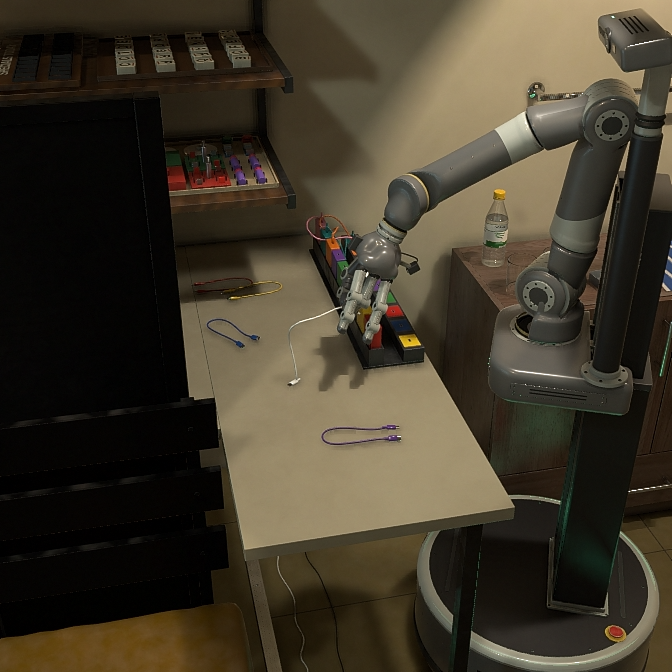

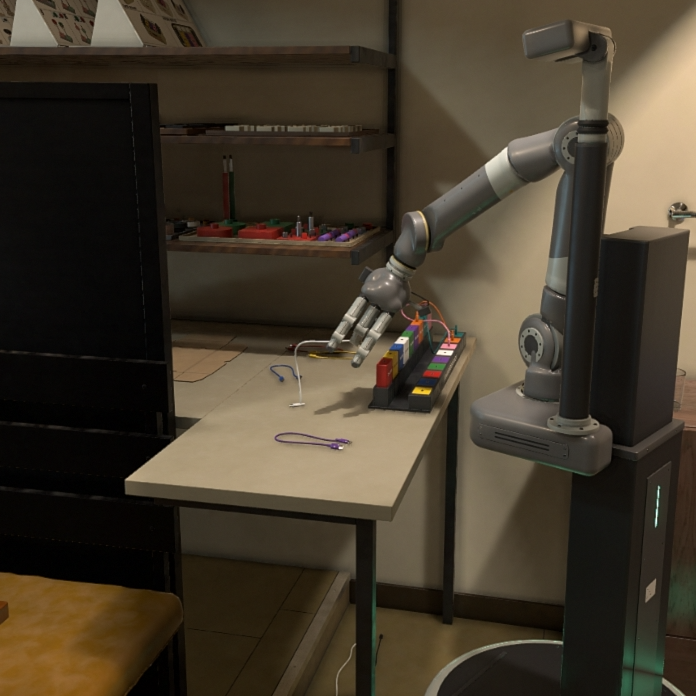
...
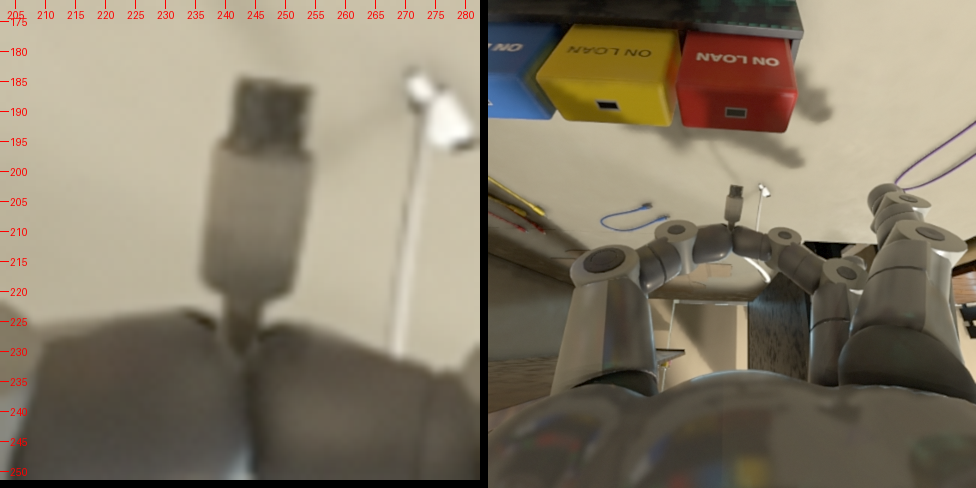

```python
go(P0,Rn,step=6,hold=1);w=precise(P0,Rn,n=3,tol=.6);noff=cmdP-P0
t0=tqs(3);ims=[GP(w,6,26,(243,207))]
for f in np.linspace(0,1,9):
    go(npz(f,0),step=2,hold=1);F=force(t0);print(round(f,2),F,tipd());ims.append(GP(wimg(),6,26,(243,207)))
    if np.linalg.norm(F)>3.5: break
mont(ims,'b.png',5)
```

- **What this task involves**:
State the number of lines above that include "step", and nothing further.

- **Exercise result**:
2